Eneas Comiche já foi Presidente do Conselho Municipal da Cidade de Maputo, por 5 anos. A sua candidatura para um novo mandato foi barrada por “interesses internos” do partido Frelimo, tendo sido substituído na gestão dos destinos municipais por uma administração infame de David Simango, também do mesmo partido, durante quase 10 anos. Hoje em dia, já com 79 anos de idade, Eneas Comiche é, estranha e surpreendentemente, a aposta desesperada do partido Frelimo para ser, novamente e sob proposta de “interesses internos”, Presidente do Conselho Municipal da Cidade de Maputo. A única aposta, num universo inqualificável de quadros do referido partido… Um cidadão com a vida já a navegar nas algozes e irreversíveis águas da senilidade!
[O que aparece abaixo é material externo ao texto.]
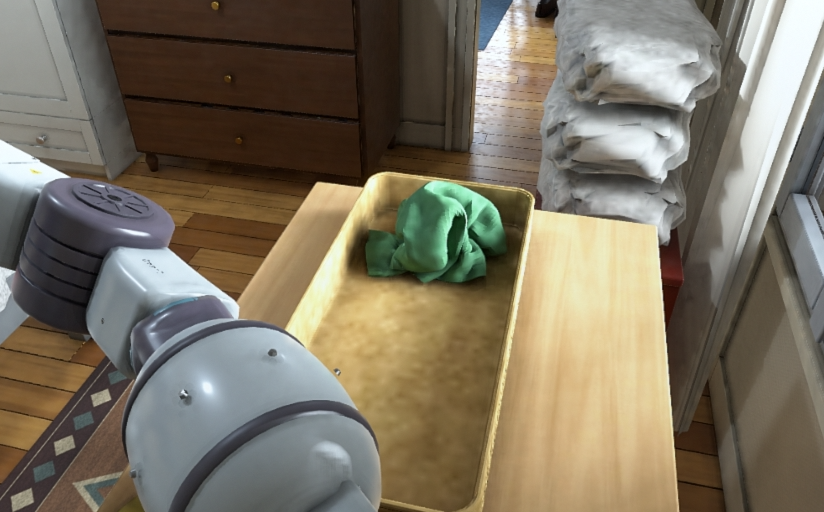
A “escolha” (uns falam de “imposição” e outros tantos de “nomeação”) de Eneas Comiche tem estado a ser motivo, tanto dentro como fora da Frelimo, não só de chacota pública como também de massiva indignação, descontentamento, contestação e até de rebeldia (com a candidatura “independente” de Samora Machel Júnior, destacado membro do mesmo partido). A opinião pública moçambicana, sobretudo a urbana, mais jovem e informada, questiona, legitimamente, a pertinência da “escolha” de um ancião, já na terceira idade, para eventualmente dirigir os destinos futuros de um Município com uma larga maioria da sua população abaixo dos 35 anos (com idade quase 3 vezes menos do que os 79 anos de Eneas Comiche).
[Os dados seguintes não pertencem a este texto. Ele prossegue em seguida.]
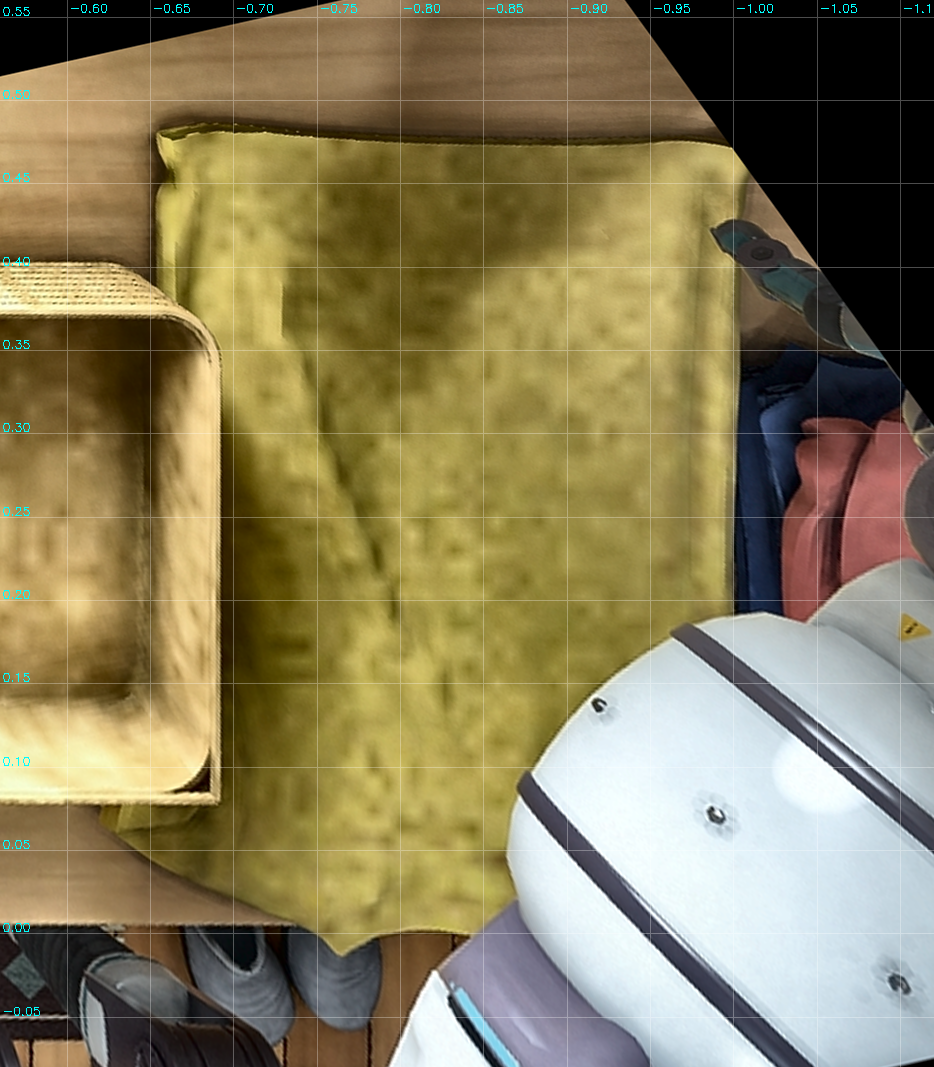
Dentro dessas vozes, muitas se levantam contra a eterna captura e concentração de poder (executivo, legislativo e judicial) nas mãos de uma geração específica de pessoas (associadas ao partido Frelimo) e por quase toda a história de Moçambique independente, que já dura 43 anos. Essas vozes denunciam a injustiça crónica de serem as mesmas pessoas a ocupar um conjunto concreto de cargos públicos (deputados, edis, ministros, juízes, procuradores, governadores, PCA´s) alternando ciclicamente apenas entre eles. Eneas Comiche é um deles e um exemplo paradigmático. Essa corrente crescente de vozes críticas hoje se insurge, perguntando: dos cerca de 28 milhões de habitantes que Moçambique possui, por que é que apenas algumas centenas é que podem ser governantes ao mais alto nível? E, se mais de metade dessa população tem menos de 35 anos, por que é que apenas anciãos da geração a que pertence Eneas Comiche é que são naturalmente elegíveis e quase nenhum jovem o pode ser?
Na história da humanidade, foram sempre os jovens que estiveram na vanguarda dos processos evolutivos das sociedades em que se encontravam inseridos. Aliás, essa mesma tradição ocorreu em Moçambique, aquando da luta de libertação colonial. Foram os jovens daquele tempo que libertaram o país. Então, por que raios de água não podem (ou não devem, para ser mais preciso) os jovens de hoje também dirigir e ajudar a desenvolver uma cidade como a de Maputo? Uma cidade que precisa de sangue, suor e ideias novas para os seus enormes desafios também do presente… O que terá um velhote como o Eneas Comiche de tão especial que mereça ser insubstituível?
Eneas Comiche é, sem sombra de dúvidas, a personificação de um estilo de liderança que tem estado a atrasar África. Eneas Comiche é o exemplo infeliz que caracteriza historicamente as lideranças africanas: um conjunto de velhotes que acham que “foram escolhidos por Deus para governar eternamente”, custe o que custar. Ele faz parte de um paradigma de liderança onde as gerações mais novas são sempre subalternizadas, combatidas e exterminadas. Eneas Comiche é de uma escola de tiranos que cultiva e promove a eterna e inquestionável submissão das suas bases, que sufoca toda a oposição construtiva dentro do seu próprio partido e que governa apenas em função do que o selecto grupo de que faz parte deseja que o país seja.
Hoje não espanta a ninguém, com o exemplo da indicação obrigatória do velho Comiche para ser o cabeça-de-lista da Frelimo para as eleições autárquicas em Maputo, que o espaço dentro desse partido que aparentemente era de esperança, de liberdade e de cultura democrática, demonstra-se ser hoje um espaço de opressão, de terror e de medo… O que espanta mesmo é testemunhar todo um viveiro de jovens vibrantes, brilhantes e com potencial que ali militam a serem esterilizados, silenciados e ridicularizados por uma associação de velhos senis com prazo de validade há muito expirado para as dinâmicas políticas actuais do país. Pior ainda, ver outros tantos jovens a defender estas lógicas incongruentes e a combater os jovens que decidem ser eles mesmos os senhores dos seus próprios destinos, longe da instrumentalização facínora dos “jovens de 79 anos” que Eneas Comiche é triste representante.